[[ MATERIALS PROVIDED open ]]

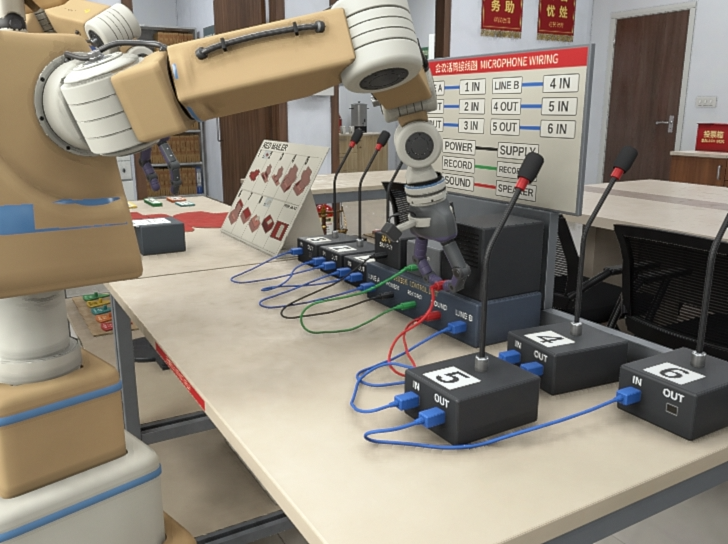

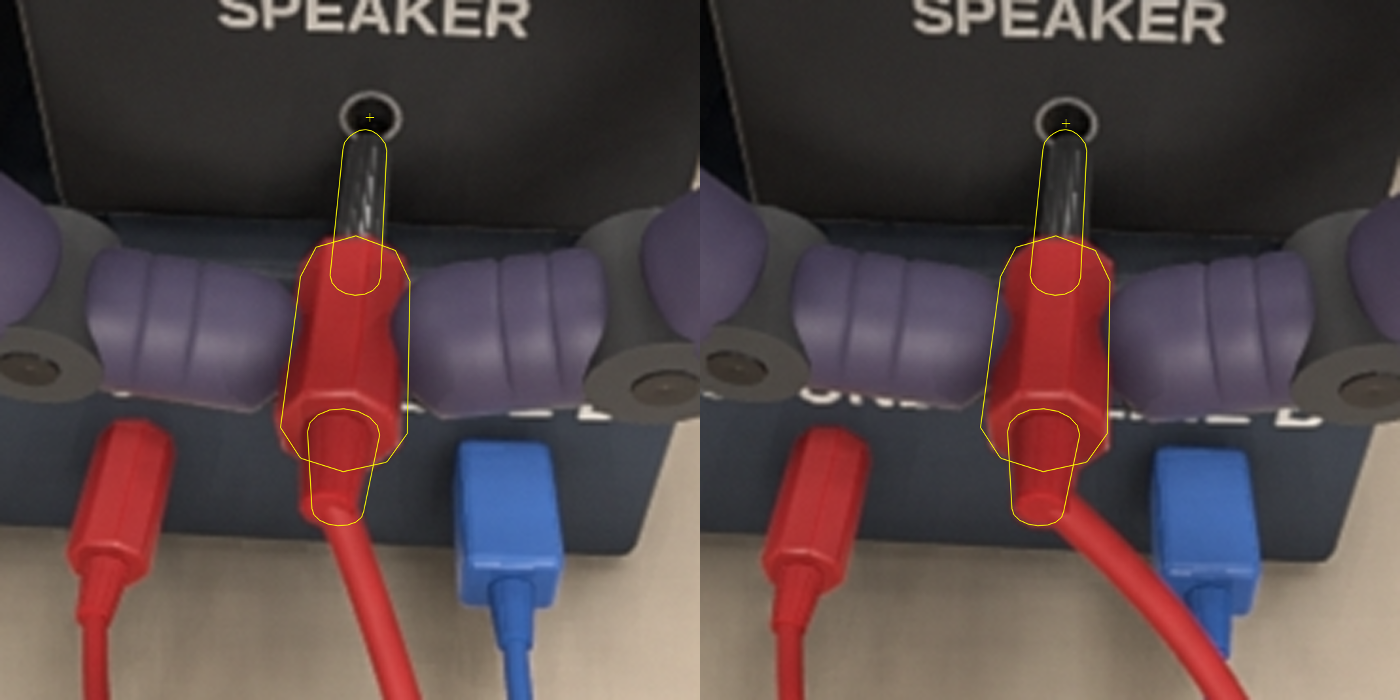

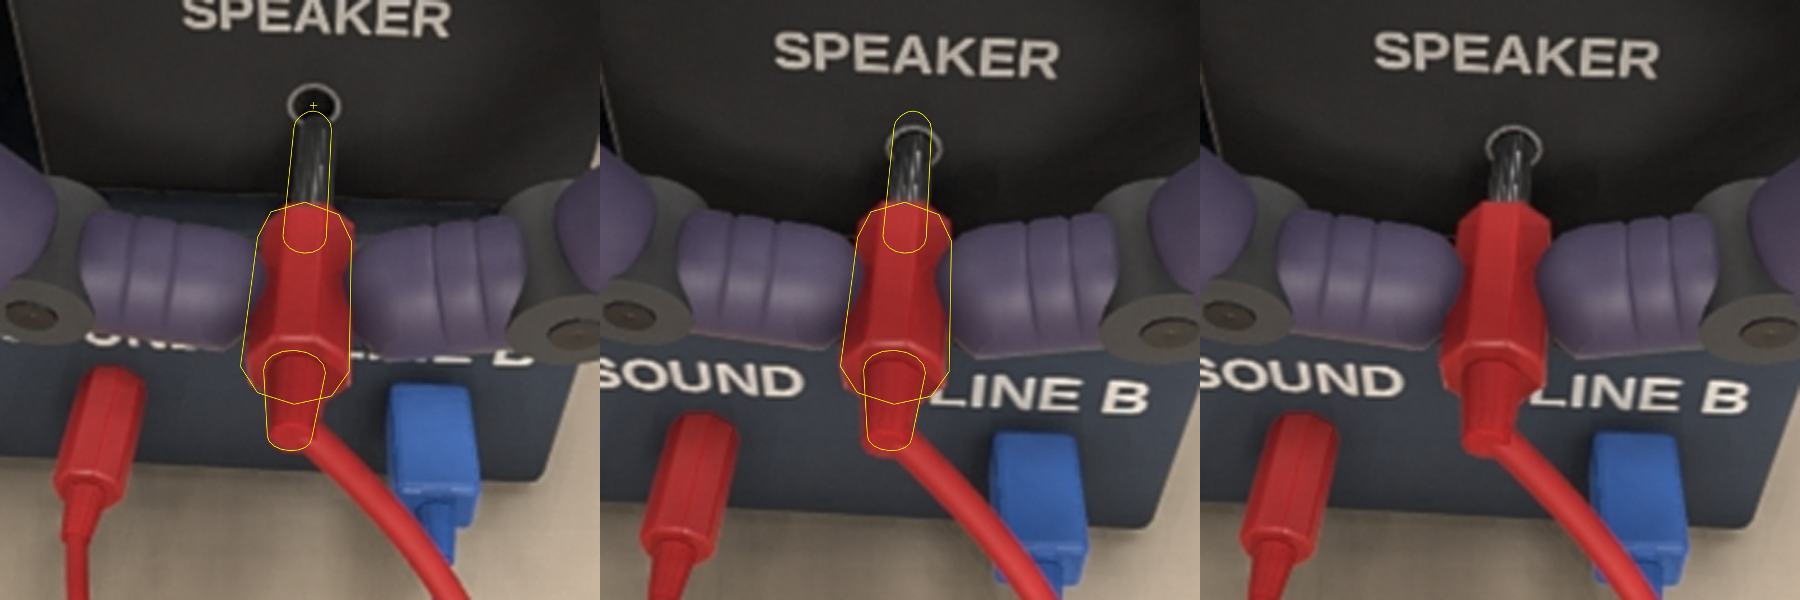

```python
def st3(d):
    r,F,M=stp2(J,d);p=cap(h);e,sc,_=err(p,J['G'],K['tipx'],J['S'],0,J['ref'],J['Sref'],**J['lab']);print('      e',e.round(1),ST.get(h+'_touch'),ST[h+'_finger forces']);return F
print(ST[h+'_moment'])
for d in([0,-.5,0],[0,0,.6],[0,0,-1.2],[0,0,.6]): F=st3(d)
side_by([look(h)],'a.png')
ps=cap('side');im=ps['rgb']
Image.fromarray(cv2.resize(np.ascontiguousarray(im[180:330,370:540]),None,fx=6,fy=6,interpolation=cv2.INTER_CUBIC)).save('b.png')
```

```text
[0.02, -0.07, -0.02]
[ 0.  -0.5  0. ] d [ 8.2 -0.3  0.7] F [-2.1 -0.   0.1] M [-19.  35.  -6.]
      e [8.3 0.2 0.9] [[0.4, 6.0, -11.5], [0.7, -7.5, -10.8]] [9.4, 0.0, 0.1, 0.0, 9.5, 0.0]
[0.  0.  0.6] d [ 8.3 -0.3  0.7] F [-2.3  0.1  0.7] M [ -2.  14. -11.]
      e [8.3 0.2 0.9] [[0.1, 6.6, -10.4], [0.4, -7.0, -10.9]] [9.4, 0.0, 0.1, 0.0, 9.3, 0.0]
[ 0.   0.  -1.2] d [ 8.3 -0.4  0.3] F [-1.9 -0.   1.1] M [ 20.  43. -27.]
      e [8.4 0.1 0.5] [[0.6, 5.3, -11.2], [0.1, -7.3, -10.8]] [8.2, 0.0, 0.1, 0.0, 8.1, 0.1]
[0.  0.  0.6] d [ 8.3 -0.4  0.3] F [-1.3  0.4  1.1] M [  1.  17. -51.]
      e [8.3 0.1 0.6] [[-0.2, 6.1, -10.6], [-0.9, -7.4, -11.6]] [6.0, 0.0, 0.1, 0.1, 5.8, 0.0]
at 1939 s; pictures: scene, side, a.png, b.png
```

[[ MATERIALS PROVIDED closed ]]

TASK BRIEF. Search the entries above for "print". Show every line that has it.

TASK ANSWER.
    r,F,M=stp2(J,d);p=cap(h);e,sc,_=err(p,J['G'],K['tipx'],J['S'],0,J['ref'],J['Sref'],**J['lab']);print('      e',e.round(1),ST.get(h+'_touch'),ST[h+'_finger forces']);return F
print(ST[h+'_moment'])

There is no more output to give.